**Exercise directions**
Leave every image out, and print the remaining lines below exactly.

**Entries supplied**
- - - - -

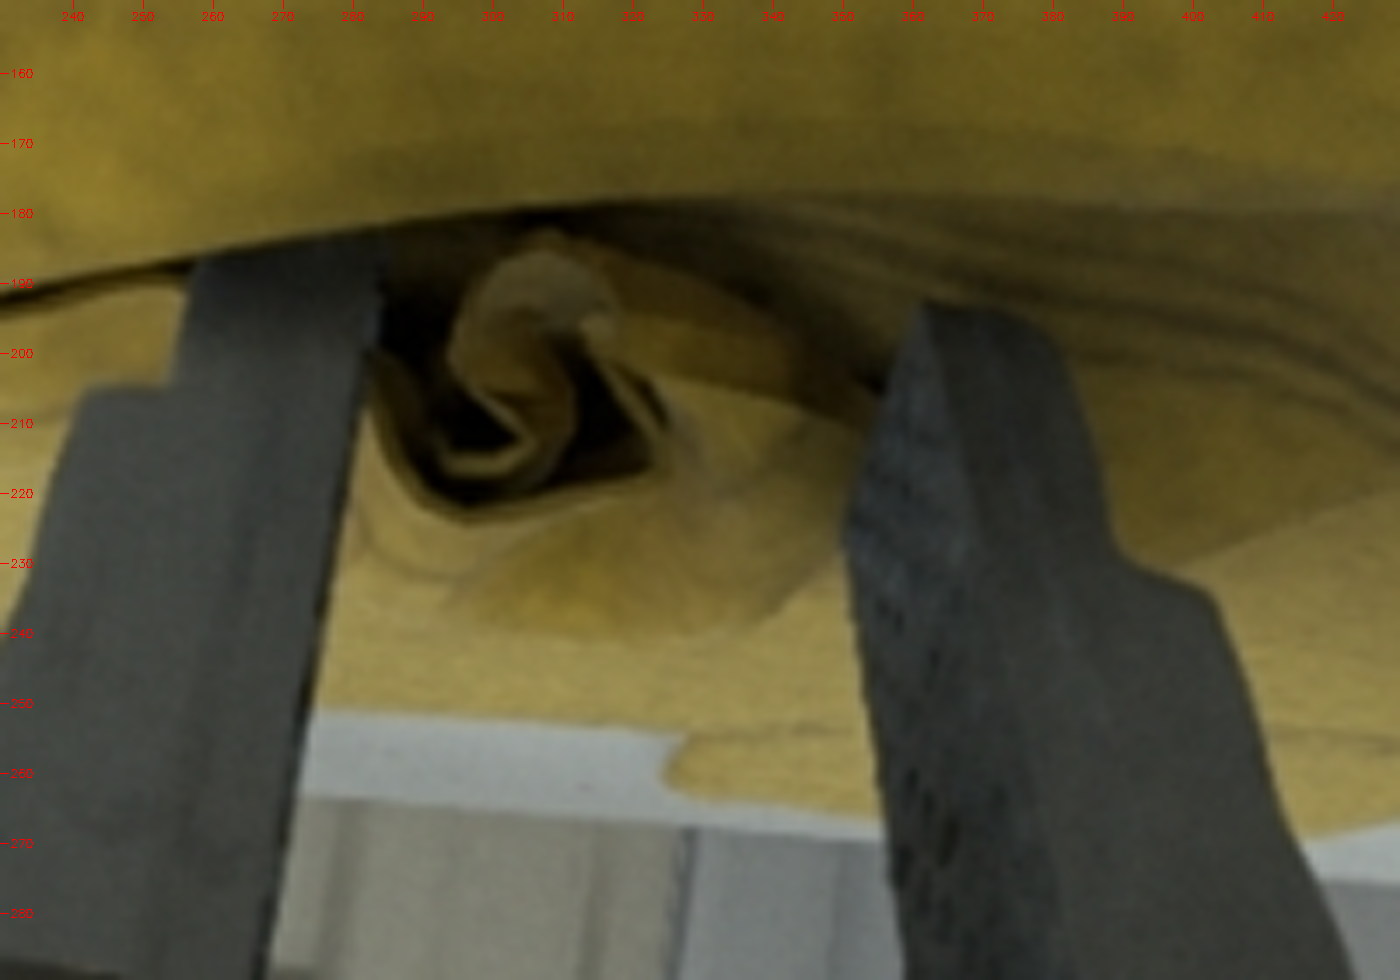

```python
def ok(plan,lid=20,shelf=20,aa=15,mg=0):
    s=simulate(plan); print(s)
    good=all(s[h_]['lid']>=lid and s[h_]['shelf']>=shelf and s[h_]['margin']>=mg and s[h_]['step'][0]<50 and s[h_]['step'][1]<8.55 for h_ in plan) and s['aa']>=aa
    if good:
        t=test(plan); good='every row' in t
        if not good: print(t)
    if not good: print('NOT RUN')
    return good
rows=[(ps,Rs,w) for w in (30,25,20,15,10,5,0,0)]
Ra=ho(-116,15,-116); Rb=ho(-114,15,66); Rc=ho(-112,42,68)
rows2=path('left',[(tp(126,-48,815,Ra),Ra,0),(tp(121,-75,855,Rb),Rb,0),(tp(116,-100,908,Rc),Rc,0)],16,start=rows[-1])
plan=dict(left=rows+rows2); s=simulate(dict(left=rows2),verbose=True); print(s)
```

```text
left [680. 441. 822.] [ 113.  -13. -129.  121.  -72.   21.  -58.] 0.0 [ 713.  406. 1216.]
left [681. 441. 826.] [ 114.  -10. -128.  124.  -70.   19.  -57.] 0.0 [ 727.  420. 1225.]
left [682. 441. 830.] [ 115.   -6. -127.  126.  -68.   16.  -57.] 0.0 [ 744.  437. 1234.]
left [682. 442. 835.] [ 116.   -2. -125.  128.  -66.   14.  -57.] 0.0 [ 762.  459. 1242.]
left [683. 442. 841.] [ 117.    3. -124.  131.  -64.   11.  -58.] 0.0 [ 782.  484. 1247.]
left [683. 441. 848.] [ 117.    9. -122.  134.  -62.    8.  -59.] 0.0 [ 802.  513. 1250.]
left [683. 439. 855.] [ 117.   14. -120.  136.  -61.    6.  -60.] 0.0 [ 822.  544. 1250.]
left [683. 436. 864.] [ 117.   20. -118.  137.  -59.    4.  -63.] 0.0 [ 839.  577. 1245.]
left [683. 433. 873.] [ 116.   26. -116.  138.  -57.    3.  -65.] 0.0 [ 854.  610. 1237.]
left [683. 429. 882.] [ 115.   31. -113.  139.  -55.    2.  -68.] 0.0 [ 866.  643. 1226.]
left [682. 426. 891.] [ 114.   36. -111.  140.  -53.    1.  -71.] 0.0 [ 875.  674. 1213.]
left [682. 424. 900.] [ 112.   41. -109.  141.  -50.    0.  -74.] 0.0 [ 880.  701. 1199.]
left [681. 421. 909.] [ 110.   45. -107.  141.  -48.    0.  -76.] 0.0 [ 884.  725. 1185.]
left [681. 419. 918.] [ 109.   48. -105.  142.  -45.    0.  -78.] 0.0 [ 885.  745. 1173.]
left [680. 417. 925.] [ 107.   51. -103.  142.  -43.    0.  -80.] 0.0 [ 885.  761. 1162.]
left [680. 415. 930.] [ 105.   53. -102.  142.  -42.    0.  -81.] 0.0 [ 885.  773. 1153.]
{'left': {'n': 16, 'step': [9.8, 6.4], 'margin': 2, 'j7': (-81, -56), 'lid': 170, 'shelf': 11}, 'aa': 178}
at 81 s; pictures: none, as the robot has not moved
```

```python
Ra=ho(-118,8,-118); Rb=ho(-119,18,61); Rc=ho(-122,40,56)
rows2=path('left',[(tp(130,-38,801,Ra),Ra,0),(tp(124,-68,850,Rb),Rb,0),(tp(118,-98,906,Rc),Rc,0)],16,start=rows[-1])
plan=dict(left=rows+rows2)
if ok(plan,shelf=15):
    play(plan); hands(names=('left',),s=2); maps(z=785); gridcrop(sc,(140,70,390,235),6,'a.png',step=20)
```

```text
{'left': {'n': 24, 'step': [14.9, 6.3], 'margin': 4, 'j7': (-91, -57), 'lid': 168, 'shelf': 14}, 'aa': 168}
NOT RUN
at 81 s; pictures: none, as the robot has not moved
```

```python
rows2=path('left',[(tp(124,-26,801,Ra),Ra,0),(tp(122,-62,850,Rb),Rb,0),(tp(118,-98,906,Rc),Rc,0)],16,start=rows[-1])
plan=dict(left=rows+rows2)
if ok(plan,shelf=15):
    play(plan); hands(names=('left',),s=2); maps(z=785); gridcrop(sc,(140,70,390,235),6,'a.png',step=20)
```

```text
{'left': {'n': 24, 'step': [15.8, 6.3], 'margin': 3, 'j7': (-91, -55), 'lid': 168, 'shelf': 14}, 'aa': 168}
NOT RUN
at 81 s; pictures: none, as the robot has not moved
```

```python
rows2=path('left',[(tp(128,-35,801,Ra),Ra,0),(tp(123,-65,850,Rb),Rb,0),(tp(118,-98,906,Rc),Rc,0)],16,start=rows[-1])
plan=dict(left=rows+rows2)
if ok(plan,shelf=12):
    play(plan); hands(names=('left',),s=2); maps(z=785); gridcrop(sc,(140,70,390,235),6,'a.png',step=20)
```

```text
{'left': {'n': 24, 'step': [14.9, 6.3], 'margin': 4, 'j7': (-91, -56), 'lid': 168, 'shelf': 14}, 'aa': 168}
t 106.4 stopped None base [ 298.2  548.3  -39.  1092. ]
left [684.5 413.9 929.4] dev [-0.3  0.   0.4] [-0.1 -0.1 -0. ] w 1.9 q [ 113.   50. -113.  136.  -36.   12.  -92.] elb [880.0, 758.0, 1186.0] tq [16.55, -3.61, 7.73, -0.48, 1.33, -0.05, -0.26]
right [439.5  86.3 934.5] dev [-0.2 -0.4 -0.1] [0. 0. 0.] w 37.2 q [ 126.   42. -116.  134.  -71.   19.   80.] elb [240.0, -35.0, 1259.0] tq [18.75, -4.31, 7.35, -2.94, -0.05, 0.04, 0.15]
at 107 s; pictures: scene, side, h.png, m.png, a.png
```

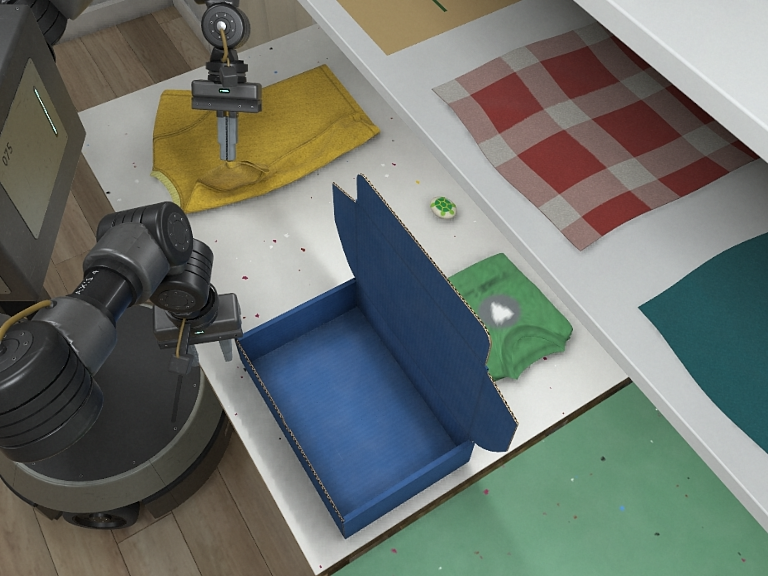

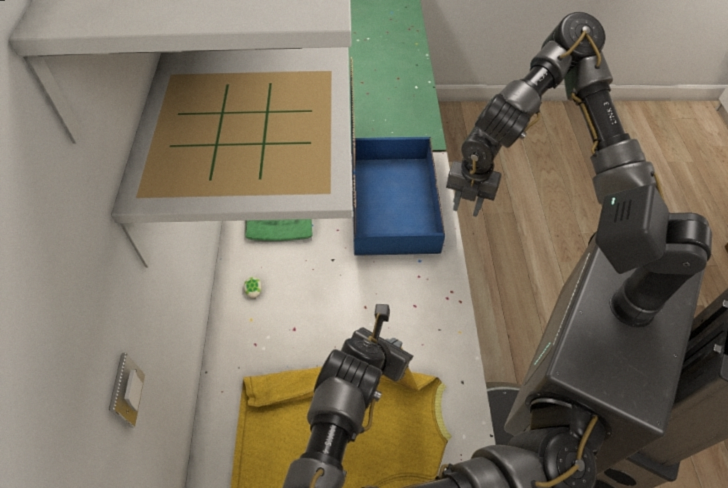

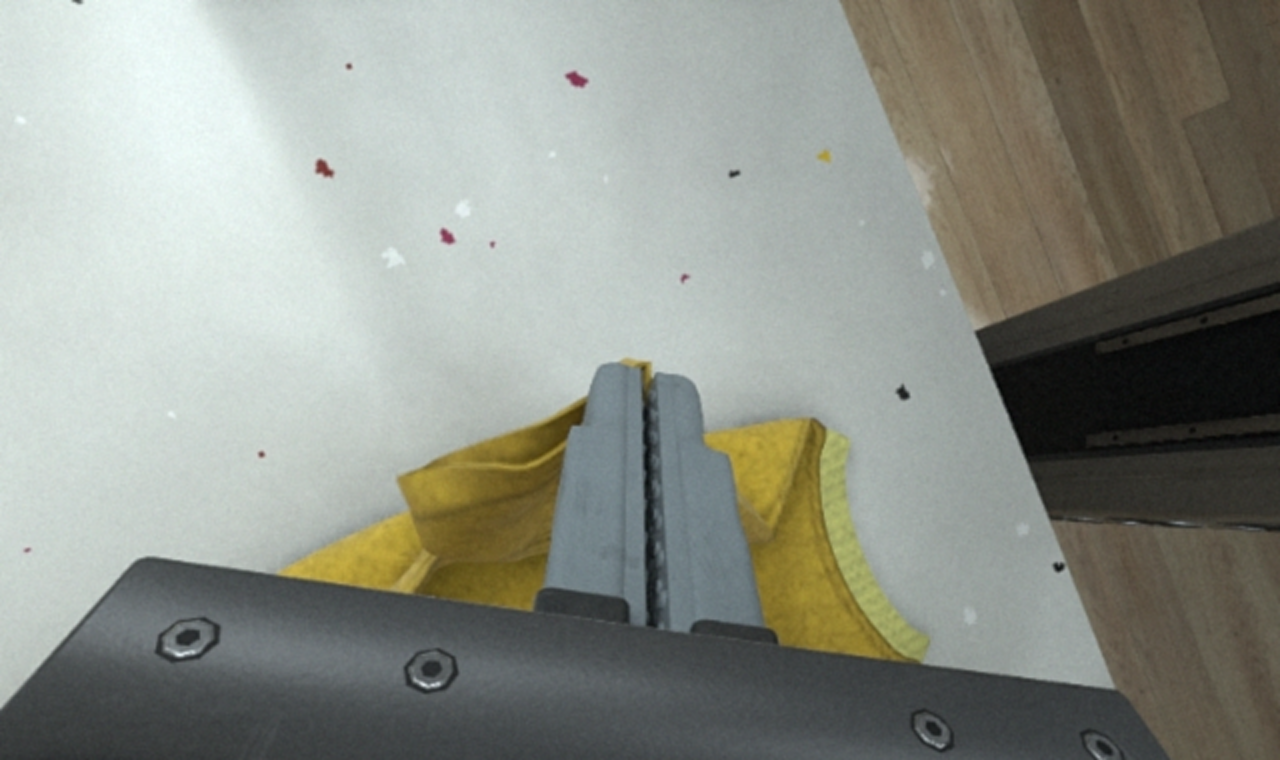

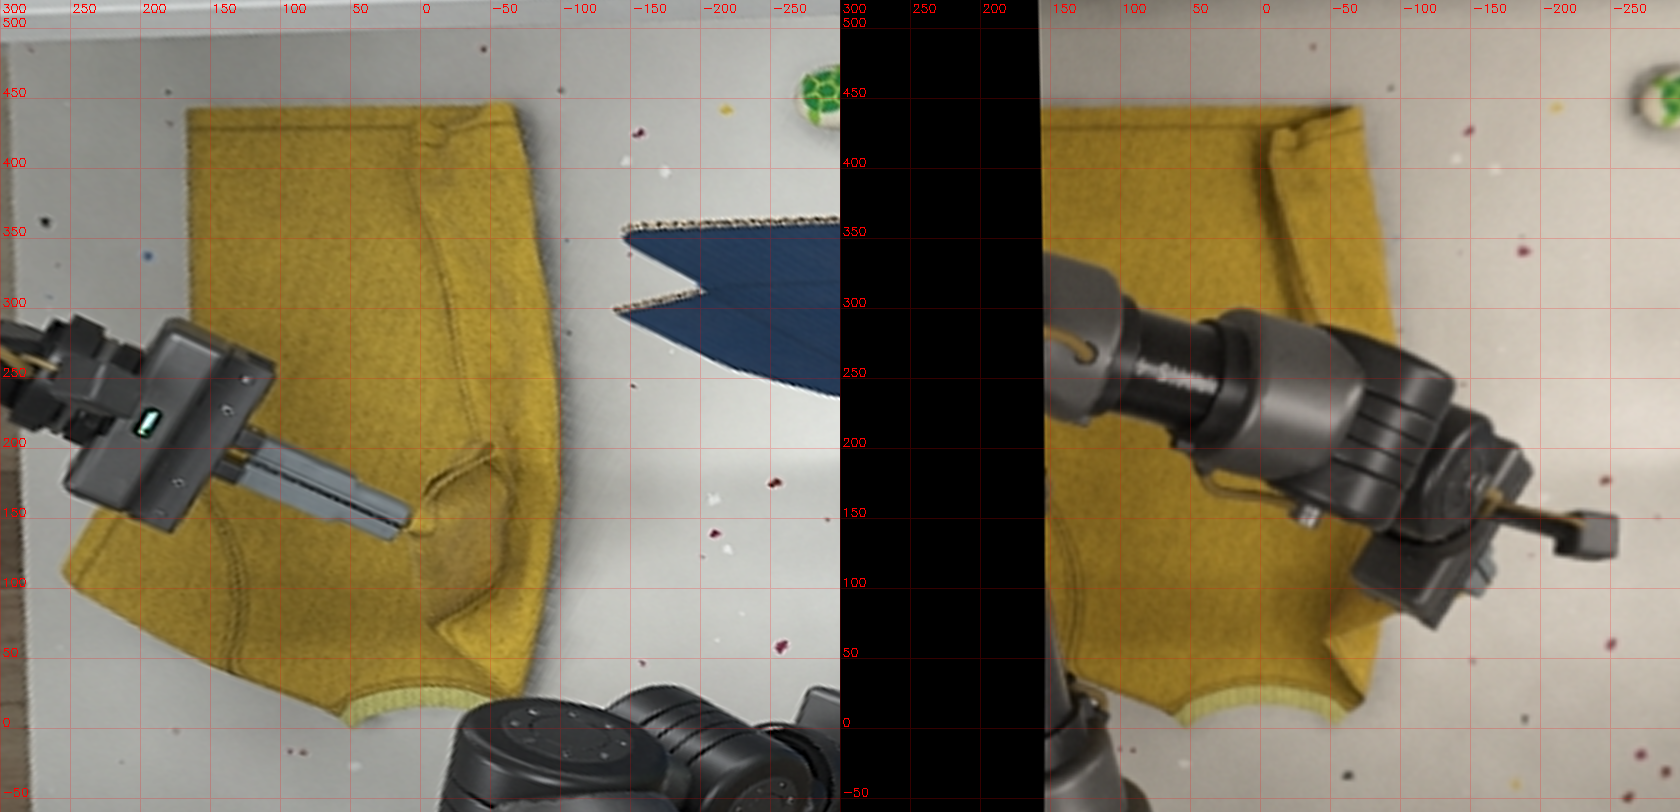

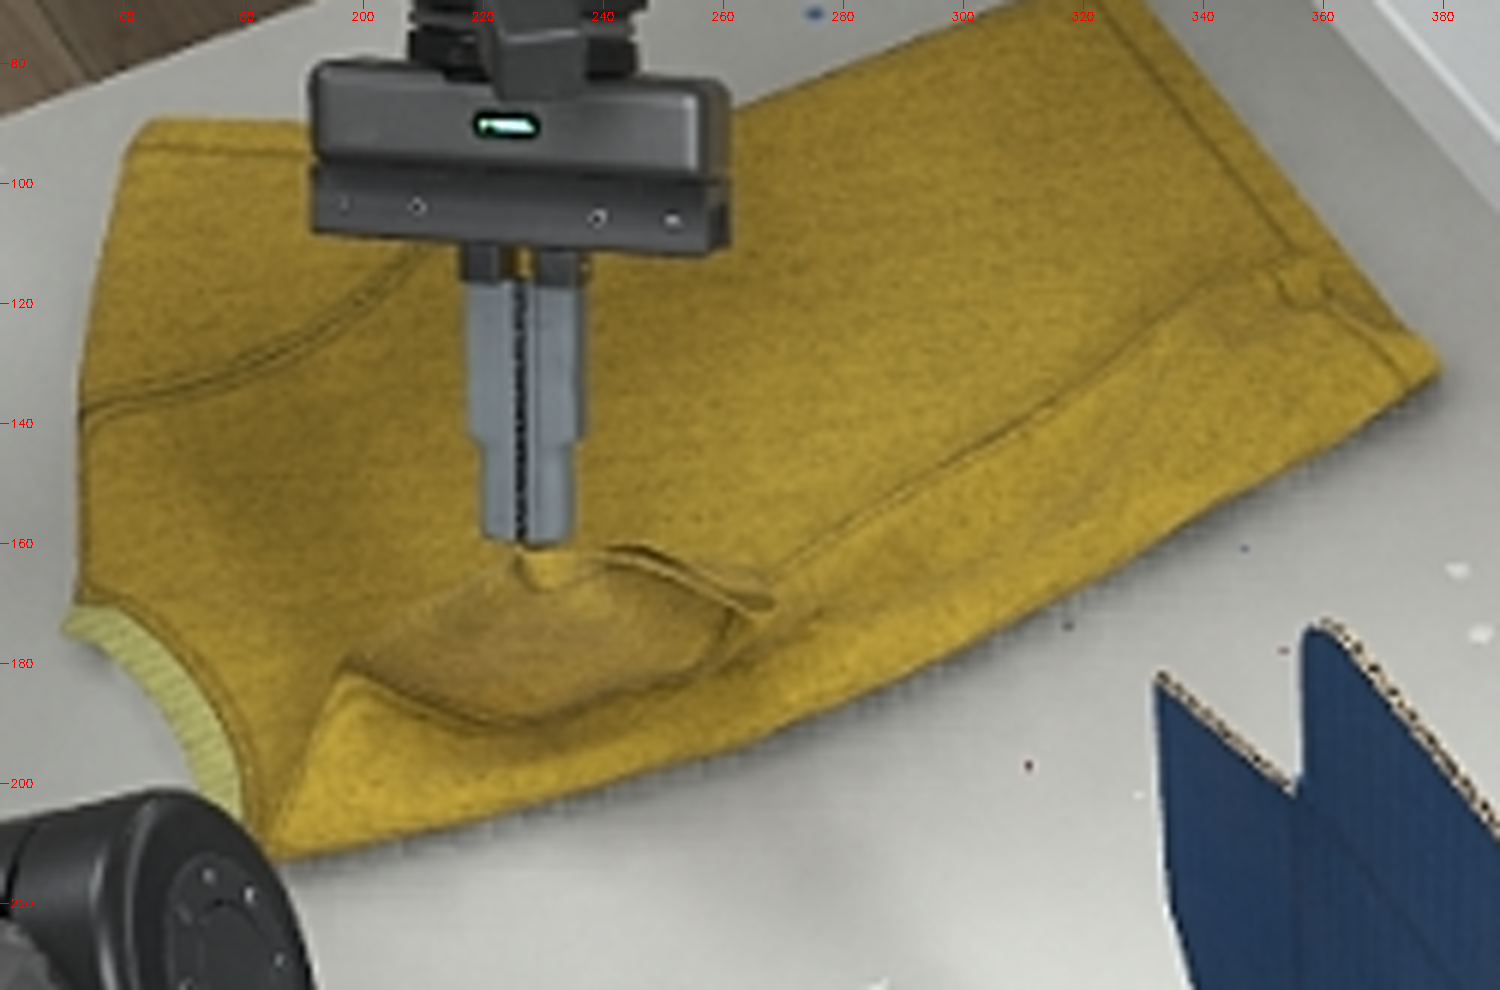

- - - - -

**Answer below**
```python
def ok(plan,lid=20,shelf=20,aa=15,mg=0):
    s=simulate(plan); print(s)
    good=all(s[h_]['lid']>=lid and s[h_]['shelf']>=shelf and s[h_]['margin']>=mg and s[h_]['step'][0]<50 and s[h_]['step'][1]<8.55 for h_ in plan) and s['aa']>=aa
    if good:
        t=test(plan); good='every row' in t
        if not good: print(t)
    if not good: print('NOT RUN')
    return good
rows=[(ps,Rs,w) for w in (30,25,20,15,10,5,0,0)]
Ra=ho(-116,15,-116); Rb=ho(-114,15,66); Rc=ho(-112,42,68)
rows2=path('left',[(tp(126,-48,815,Ra),Ra,0),(tp(121,-75,855,Rb),Rb,0),(tp(116,-100,908,Rc),Rc,0)],16,start=rows[-1])
plan=dict(left=rows+rows2); s=simulate(dict(left=rows2),verbose=True); print(s)
```

```text
left [680. 441. 822.] [ 113.  -13. -129.  121.  -72.   21.  -58.] 0.0 [ 713.  406. 1216.]
left [681. 441. 826.] [ 114.  -10. -128.  124.  -70.   19.  -57.] 0.0 [ 727.  420. 1225.]
left [682. 441. 830.] [ 115.   -6. -127.  126.  -68.   16.  -57.] 0.0 [ 744.  437. 1234.]
left [682. 442. 835.] [ 116.   -2. -125.  128.  -66.   14.  -57.] 0.0 [ 762.  459. 1242.]
left [683. 442. 841.] [ 117.    3. -124.  131.  -64.   11.  -58.] 0.0 [ 782.  484. 1247.]
left [683. 441. 848.] [ 117.    9. -122.  134.  -62.    8.  -59.] 0.0 [ 802.  513. 1250.]
left [683. 439. 855.] [ 117.   14. -120.  136.  -61.    6.  -60.] 0.0 [ 822.  544. 1250.]
left [683. 436. 864.] [ 117.   20. -118.  137.  -59.    4.  -63.] 0.0 [ 839.  577. 1245.]
left [683. 433. 873.] [ 116.   26. -116.  138.  -57.    3.  -65.] 0.0 [ 854.  610. 1237.]
left [683. 429. 882.] [ 115.   31. -113.  139.  -55.    2.  -68.] 0.0 [ 866.  643. 1226.]
left [682. 426. 891.] [ 114.   36. -111.  140.  -53.    1.  -71.] 0.0 [ 875.  674. 1213.]
left [682. 424. 900.] [ 112.   41. -109.  141.  -50.    0.  -74.] 0.0 [ 880.  701. 1199.]
left [681. 421. 909.] [ 110.   45. -107.  141.  -48.    0.  -76.] 0.0 [ 884.  725. 1185.]
left [681. 419. 918.] [ 109.   48. -105.  142.  -45.    0.  -78.] 0.0 [ 885.  745. 1173.]
left [680. 417. 925.] [ 107.   51. -103.  142.  -43.    0.  -80.] 0.0 [ 885.  761. 1162.]
left [680. 415. 930.] [ 105.   53. -102.  142.  -42.    0.  -81.] 0.0 [ 885.  773. 1153.]
{'left': {'n': 16, 'step': [9.8, 6.4], 'margin': 2, 'j7': (-81, -56), 'lid': 170, 'shelf': 11}, 'aa': 178}
at 81 s; pictures: none, as the robot has not moved
```

```python
Ra=ho(-118,8,-118); Rb=ho(-119,18,61); Rc=ho(-122,40,56)
rows2=path('left',[(tp(130,-38,801,Ra),Ra,0),(tp(124,-68,850,Rb),Rb,0),(tp(118,-98,906,Rc),Rc,0)],16,start=rows[-1])
plan=dict(left=rows+rows2)
if ok(plan,shelf=15):
    play(plan); hands(names=('left',),s=2); maps(z=785); gridcrop(sc,(140,70,390,235),6,'a.png',step=20)
```

```text
{'left': {'n': 24, 'step': [14.9, 6.3], 'margin': 4, 'j7': (-91, -57), 'lid': 168, 'shelf': 14}, 'aa': 168}
NOT RUN
at 81 s; pictures: none, as the robot has not moved
```

```python
rows2=path('left',[(tp(124,-26,801,Ra),Ra,0),(tp(122,-62,850,Rb),Rb,0),(tp(118,-98,906,Rc),Rc,0)],16,start=rows[-1])
plan=dict(left=rows+rows2)
if ok(plan,shelf=15):
    play(plan); hands(names=('left',),s=2); maps(z=785); gridcrop(sc,(140,70,390,235),6,'a.png',step=20)
```

```text
{'left': {'n': 24, 'step': [15.8, 6.3], 'margin': 3, 'j7': (-91, -55), 'lid': 168, 'shelf': 14}, 'aa': 168}
NOT RUN
at 81 s; pictures: none, as the robot has not moved
```

```python
rows2=path('left',[(tp(128,-35,801,Ra),Ra,0),(tp(123,-65,850,Rb),Rb,0),(tp(118,-98,906,Rc),Rc,0)],16,start=rows[-1])
plan=dict(left=rows+rows2)
if ok(plan,shelf=12):
    play(plan); hands(names=('left',),s=2); maps(z=785); gridcrop(sc,(140,70,390,235),6,'a.png',step=20)
```

```text
{'left': {'n': 24, 'step': [14.9, 6.3], 'margin': 4, 'j7': (-91, -56), 'lid': 168, 'shelf': 14}, 'aa': 168}
t 106.4 stopped None base [ 298.2  548.3  -39.  1092. ]
left [684.5 413.9 929.4] dev [-0.3  0.   0.4] [-0.1 -0.1 -0. ] w 1.9 q [ 113.   50. -113.  136.  -36.   12.  -92.] elb [880.0, 758.0, 1186.0] tq [16.55, -3.61, 7.73, -0.48, 1.33, -0.05, -0.26]
right [439.5  86.3 934.5] dev [-0.2 -0.4 -0.1] [0. 0. 0.] w 37.2 q [ 126.   42. -116.  134.  -71.   19.   80.] elb [240.0, -35.0, 1259.0] tq [18.75, -4.31, 7.35, -2.94, -0.05, 0.04, 0.15]
at 107 s; pictures: scene, side, h.png, m.png, a.png
```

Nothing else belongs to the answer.